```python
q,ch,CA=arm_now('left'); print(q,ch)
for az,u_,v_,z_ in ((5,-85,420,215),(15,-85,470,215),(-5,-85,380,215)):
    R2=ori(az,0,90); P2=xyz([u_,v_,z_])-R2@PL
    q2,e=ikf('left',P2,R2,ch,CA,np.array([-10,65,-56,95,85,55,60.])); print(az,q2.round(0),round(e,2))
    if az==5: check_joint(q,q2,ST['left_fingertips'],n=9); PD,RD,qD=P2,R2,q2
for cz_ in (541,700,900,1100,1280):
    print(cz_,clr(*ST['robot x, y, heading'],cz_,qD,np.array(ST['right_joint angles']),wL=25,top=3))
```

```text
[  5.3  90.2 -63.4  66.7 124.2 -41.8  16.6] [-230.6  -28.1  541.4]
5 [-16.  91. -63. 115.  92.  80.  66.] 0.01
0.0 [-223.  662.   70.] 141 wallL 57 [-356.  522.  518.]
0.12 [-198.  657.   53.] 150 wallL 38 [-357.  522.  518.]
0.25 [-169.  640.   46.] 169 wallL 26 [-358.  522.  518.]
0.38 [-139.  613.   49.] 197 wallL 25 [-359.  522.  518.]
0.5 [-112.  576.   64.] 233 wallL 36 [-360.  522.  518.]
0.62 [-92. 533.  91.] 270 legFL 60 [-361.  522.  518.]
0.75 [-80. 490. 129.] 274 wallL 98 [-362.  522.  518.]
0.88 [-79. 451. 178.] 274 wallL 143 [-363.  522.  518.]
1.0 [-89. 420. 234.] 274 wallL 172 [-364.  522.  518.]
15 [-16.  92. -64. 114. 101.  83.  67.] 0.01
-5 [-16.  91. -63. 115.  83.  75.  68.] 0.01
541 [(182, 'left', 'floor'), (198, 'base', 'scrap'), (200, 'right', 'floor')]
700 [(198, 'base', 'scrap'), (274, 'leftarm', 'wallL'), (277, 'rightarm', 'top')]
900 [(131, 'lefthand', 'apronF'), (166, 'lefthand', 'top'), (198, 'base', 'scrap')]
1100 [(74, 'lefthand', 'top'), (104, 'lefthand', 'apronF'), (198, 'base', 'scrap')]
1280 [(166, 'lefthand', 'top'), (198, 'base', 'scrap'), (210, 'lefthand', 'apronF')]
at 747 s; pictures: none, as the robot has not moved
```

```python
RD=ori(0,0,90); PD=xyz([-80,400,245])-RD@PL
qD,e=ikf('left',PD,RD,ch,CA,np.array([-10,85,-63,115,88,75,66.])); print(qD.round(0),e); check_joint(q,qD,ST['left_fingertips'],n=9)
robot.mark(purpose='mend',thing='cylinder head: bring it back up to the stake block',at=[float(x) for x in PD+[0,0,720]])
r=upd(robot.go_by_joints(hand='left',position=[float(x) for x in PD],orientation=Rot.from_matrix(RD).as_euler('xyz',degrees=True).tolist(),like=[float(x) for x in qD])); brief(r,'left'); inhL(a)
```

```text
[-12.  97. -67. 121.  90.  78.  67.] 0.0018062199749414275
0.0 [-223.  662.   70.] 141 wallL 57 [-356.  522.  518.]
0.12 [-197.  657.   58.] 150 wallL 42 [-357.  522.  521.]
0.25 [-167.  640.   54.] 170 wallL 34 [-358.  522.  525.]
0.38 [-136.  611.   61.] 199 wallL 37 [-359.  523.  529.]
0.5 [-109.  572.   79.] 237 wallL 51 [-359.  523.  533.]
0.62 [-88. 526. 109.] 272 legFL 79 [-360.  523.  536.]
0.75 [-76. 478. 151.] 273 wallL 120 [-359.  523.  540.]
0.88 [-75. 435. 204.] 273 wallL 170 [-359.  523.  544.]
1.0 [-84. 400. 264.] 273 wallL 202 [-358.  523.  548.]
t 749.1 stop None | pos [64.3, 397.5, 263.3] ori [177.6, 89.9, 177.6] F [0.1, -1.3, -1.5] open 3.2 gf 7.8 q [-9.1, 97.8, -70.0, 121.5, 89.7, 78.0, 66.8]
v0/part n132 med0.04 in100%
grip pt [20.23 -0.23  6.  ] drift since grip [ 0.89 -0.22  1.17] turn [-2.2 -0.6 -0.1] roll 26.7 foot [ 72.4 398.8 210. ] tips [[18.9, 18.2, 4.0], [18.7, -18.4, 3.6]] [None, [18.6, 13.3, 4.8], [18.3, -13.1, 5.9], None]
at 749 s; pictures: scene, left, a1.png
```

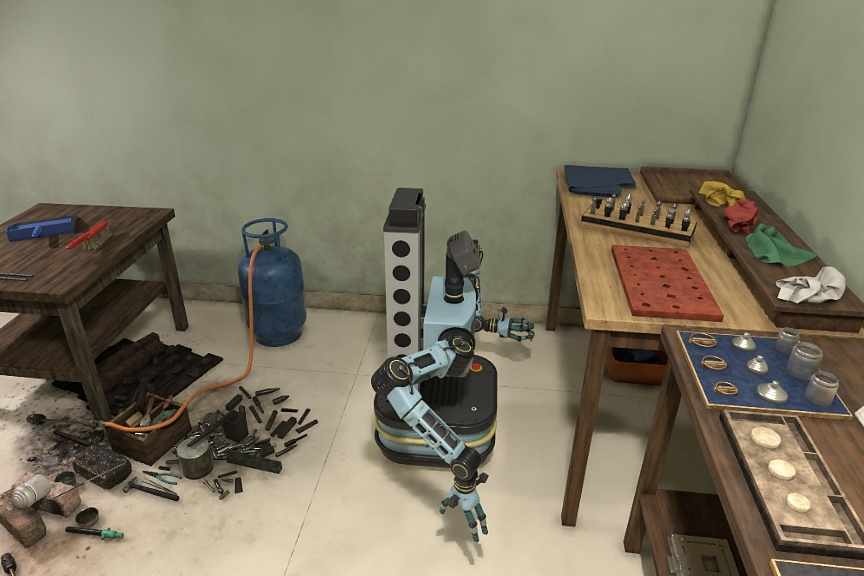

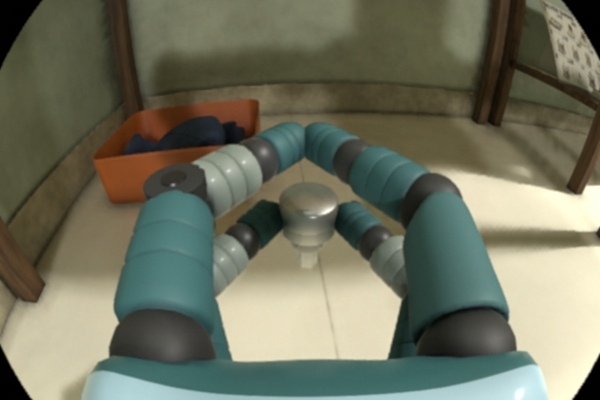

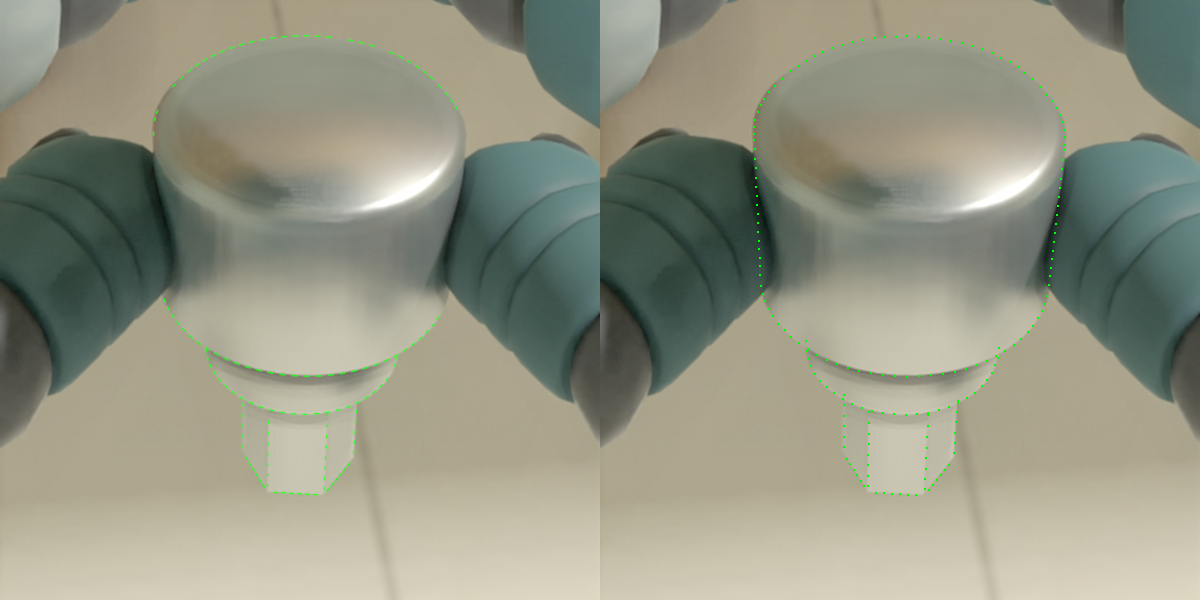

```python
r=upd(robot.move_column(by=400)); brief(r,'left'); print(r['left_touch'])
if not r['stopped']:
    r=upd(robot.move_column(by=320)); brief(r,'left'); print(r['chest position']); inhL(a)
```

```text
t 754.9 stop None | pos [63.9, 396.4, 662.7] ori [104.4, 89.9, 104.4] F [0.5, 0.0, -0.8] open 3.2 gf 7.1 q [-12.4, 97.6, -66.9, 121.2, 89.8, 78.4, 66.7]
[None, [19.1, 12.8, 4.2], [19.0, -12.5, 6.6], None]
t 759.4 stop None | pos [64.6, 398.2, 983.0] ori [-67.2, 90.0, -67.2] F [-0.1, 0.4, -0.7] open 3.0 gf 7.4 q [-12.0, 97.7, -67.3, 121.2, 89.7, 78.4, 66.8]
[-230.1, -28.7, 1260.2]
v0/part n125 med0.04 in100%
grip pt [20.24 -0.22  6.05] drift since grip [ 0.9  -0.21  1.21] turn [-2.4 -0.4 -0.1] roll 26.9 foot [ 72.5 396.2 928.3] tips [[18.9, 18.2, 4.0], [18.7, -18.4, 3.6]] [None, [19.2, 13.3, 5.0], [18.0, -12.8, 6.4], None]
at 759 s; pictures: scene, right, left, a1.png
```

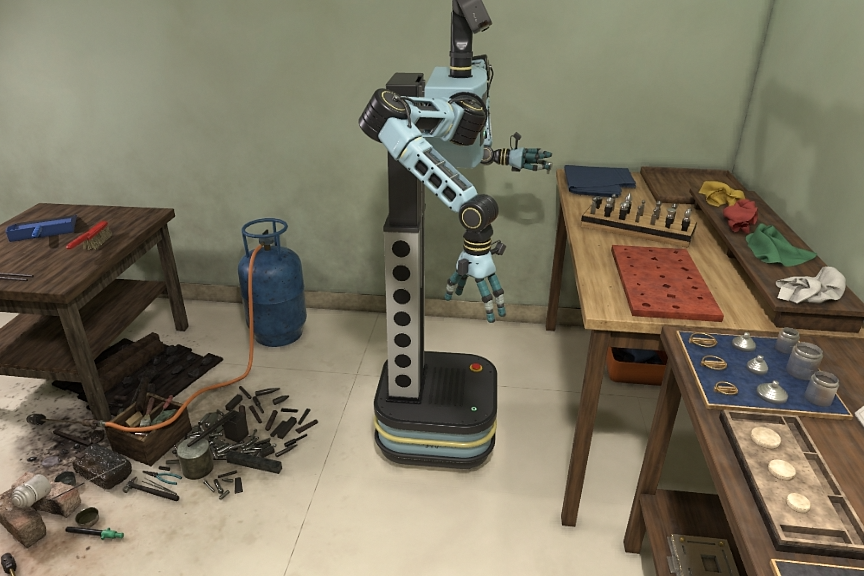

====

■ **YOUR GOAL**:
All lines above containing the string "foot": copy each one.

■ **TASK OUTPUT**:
grip pt [20.23 -0.23  6.  ] drift since grip [ 0.89 -0.22  1.17] turn [-2.2 -0.6 -0.1] roll 26.7 foot [ 72.4 398.8 210. ] tips [[18.9, 18.2, 4.0], [18.7, -18.4, 3.6]] [None, [18.6, 13.3, 4.8], [18.3, -13.1, 5.9], None]
grip pt [20.24 -0.22  6.05] drift since grip [ 0.9  -0.21  1.21] turn [-2.4 -0.4 -0.1] roll 26.9 foot [ 72.5 396.2 928.3] tips [[18.9, 18.2, 4.0], [18.7, -18.4, 3.6]] [None, [19.2, 13.3, 5.0], [18.0, -12.8, 6.4], None]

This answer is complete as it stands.